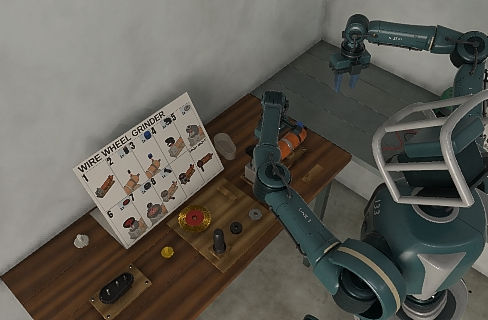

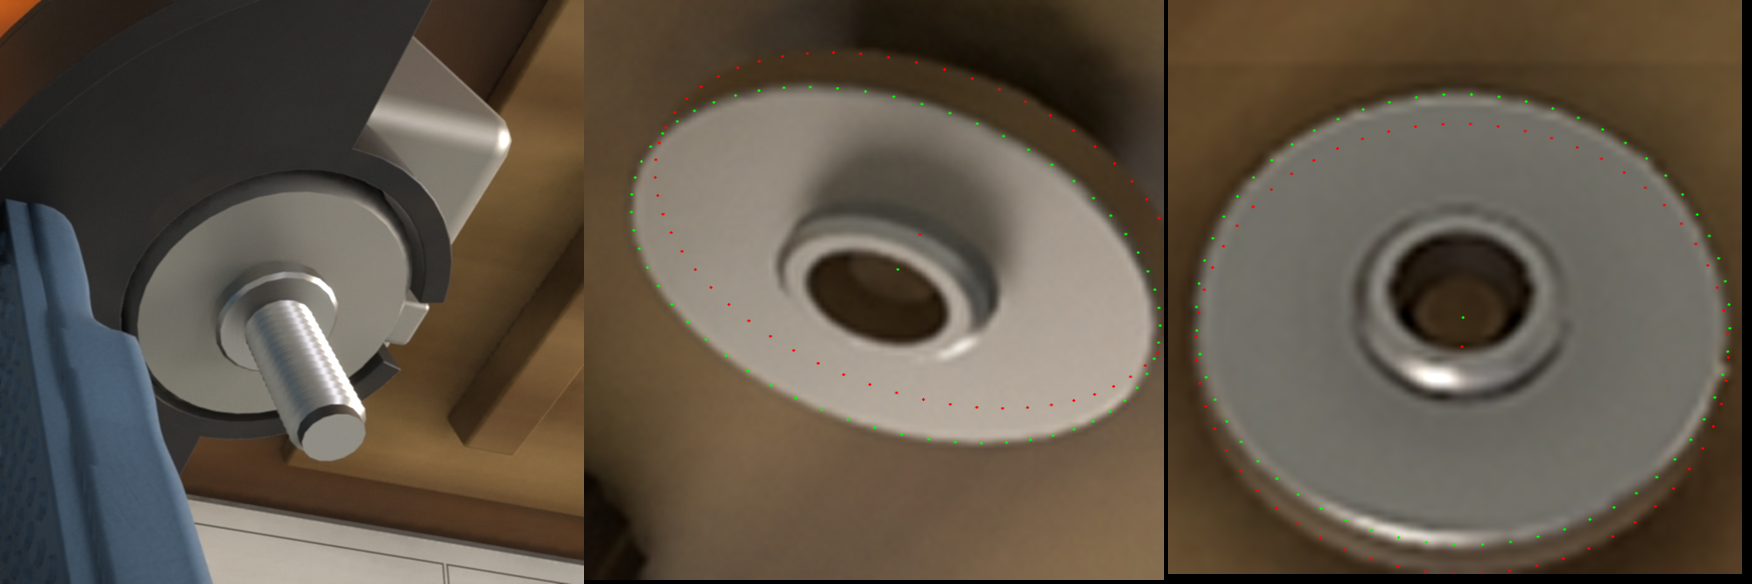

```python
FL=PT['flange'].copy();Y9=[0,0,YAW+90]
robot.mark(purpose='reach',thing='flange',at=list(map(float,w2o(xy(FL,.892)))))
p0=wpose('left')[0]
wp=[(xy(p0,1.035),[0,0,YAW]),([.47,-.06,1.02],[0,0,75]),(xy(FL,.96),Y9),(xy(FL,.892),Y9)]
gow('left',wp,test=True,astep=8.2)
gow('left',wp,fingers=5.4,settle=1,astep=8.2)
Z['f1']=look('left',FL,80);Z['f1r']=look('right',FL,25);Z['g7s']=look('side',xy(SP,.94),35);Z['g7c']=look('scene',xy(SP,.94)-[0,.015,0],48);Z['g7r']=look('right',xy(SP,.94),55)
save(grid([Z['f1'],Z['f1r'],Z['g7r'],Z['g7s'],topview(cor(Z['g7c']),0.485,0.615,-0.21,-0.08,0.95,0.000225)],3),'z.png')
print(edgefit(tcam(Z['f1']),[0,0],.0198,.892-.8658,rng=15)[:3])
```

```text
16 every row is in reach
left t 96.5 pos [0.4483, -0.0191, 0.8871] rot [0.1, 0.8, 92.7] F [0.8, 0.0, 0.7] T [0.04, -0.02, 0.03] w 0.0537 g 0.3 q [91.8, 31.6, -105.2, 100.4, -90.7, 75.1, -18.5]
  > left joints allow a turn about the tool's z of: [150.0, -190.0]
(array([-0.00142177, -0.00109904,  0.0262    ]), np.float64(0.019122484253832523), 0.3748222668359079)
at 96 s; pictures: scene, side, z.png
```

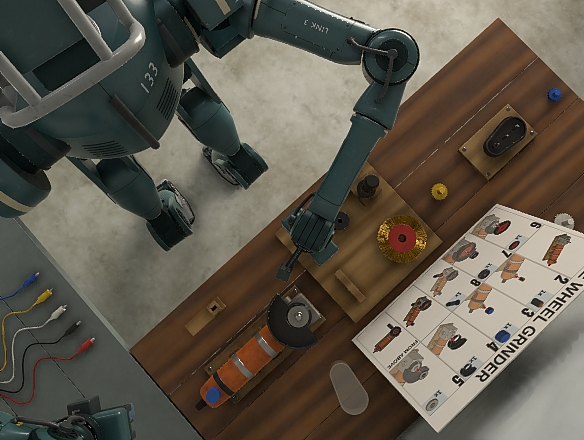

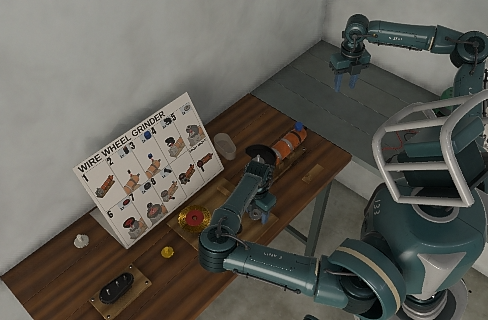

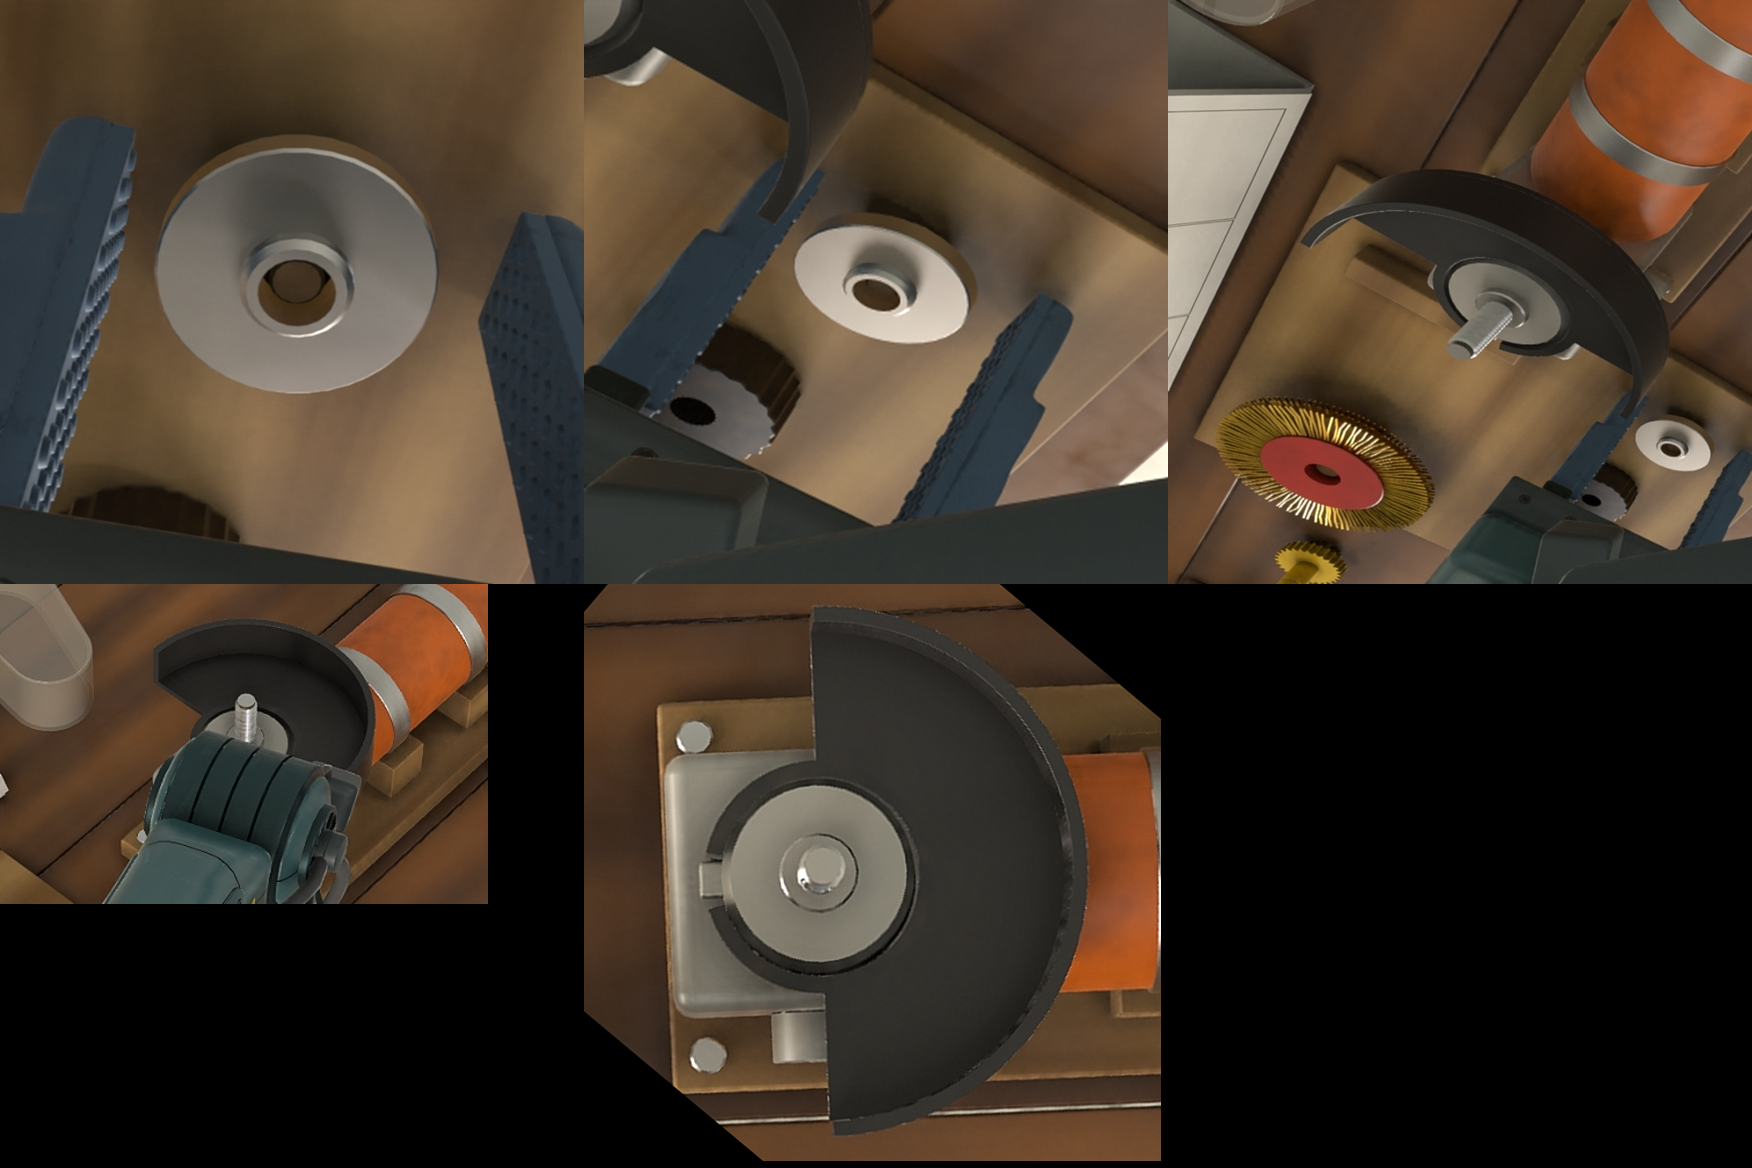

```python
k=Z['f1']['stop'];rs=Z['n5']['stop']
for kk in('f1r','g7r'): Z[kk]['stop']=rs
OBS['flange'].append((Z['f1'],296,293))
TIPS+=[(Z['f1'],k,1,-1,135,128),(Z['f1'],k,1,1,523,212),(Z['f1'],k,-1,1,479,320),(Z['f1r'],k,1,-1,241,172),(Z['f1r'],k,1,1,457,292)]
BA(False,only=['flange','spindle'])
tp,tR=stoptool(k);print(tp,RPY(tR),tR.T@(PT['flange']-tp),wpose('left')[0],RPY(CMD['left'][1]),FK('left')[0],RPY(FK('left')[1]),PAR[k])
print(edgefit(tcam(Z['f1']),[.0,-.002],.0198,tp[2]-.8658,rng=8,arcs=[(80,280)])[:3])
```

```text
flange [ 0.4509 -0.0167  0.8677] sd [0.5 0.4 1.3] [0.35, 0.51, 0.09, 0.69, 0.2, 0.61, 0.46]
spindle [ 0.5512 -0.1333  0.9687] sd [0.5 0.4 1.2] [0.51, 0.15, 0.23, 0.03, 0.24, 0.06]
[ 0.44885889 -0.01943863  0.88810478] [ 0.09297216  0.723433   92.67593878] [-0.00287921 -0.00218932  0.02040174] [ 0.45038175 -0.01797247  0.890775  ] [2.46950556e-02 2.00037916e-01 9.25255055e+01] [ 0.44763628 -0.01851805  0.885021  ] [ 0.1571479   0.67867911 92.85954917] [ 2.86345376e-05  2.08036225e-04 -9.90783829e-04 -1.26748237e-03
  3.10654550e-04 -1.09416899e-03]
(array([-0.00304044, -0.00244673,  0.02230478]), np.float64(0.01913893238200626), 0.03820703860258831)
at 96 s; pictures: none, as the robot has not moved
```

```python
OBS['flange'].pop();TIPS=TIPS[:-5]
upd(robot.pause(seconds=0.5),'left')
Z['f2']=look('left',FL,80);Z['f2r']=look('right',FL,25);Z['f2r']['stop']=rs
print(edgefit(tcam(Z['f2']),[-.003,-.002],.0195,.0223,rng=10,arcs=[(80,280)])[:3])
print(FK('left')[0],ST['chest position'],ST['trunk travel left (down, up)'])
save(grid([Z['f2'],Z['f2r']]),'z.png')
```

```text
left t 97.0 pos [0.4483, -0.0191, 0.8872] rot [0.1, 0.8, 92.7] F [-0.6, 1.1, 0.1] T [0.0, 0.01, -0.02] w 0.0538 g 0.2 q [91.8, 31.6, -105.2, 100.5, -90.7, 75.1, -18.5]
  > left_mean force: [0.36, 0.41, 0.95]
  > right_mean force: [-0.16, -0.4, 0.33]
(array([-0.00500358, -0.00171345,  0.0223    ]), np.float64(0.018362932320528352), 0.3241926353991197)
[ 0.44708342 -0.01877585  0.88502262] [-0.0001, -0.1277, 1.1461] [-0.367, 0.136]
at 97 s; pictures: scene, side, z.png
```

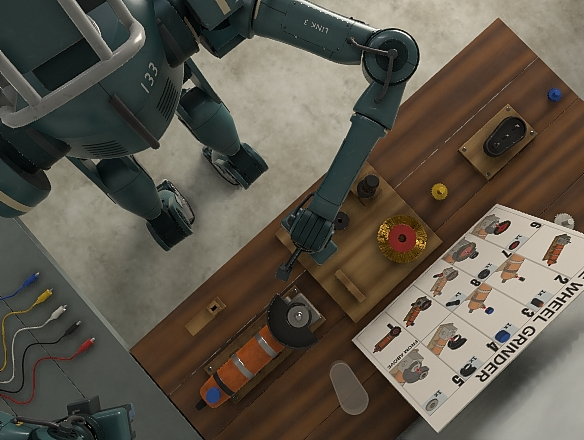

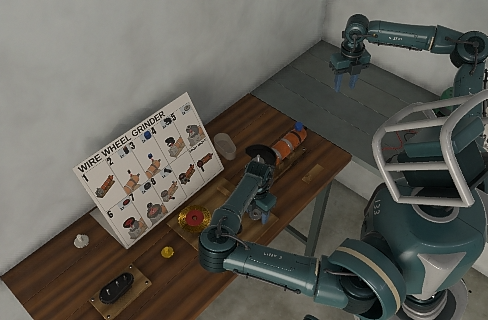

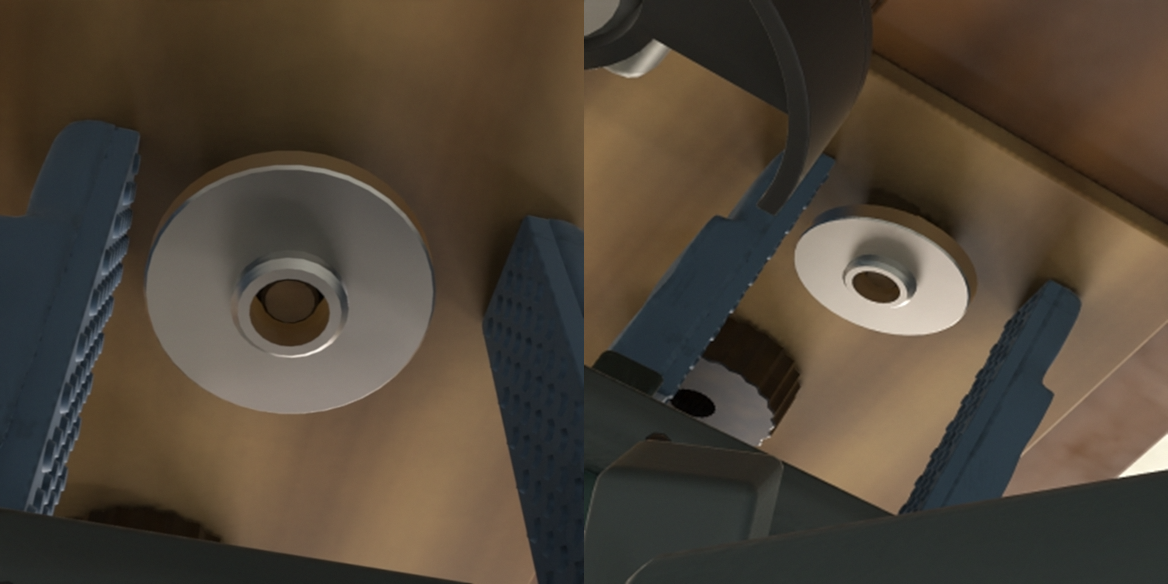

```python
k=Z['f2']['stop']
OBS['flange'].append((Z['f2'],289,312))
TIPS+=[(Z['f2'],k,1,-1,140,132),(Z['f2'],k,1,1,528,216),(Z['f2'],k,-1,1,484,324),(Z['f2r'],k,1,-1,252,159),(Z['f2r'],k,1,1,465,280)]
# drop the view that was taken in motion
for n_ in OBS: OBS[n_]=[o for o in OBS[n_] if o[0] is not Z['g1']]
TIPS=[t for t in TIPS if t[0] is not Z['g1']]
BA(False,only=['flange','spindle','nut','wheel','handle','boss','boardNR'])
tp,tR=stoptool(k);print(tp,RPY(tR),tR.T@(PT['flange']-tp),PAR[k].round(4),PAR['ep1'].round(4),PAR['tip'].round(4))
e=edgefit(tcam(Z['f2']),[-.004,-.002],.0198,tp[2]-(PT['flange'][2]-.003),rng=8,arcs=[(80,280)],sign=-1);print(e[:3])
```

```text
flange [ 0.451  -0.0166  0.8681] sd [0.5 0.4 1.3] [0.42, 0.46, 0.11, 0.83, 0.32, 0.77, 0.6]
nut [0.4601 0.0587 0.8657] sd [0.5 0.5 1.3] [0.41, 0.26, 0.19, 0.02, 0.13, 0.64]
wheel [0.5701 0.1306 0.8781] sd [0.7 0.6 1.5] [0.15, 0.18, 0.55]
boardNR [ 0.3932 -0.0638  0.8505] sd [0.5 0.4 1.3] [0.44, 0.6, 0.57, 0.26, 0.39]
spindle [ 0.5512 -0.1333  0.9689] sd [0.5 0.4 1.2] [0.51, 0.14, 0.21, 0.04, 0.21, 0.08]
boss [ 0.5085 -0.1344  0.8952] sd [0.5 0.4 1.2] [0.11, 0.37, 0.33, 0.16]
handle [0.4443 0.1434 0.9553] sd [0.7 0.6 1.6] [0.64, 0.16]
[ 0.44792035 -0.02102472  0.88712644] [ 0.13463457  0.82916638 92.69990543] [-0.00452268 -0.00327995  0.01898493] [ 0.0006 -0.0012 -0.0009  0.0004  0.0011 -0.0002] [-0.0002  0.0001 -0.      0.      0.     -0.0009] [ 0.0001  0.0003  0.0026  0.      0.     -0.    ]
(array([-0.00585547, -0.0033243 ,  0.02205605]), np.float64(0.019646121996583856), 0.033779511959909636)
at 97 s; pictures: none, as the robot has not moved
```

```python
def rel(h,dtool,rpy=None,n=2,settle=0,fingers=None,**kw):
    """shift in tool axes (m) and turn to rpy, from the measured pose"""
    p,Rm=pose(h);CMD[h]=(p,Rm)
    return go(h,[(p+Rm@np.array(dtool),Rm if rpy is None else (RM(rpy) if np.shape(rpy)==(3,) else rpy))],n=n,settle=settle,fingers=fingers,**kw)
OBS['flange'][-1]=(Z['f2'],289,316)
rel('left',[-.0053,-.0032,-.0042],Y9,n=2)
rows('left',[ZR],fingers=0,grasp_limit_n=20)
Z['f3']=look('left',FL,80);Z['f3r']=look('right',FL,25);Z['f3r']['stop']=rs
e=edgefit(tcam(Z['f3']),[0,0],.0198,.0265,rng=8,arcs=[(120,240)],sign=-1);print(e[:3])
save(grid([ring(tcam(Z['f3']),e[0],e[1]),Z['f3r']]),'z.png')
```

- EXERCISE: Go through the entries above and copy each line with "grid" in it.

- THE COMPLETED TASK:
save(grid([Z['f1'],Z['f1r'],Z['g7r'],Z['g7s'],topview(cor(Z['g7c']),0.485,0.615,-0.21,-0.08,0.95,0.000225)],3),'z.png')
save(grid([Z['f2'],Z['f2r']]),'z.png')
save(grid([ring(tcam(Z['f3']),e[0],e[1]),Z['f3r']]),'z.png')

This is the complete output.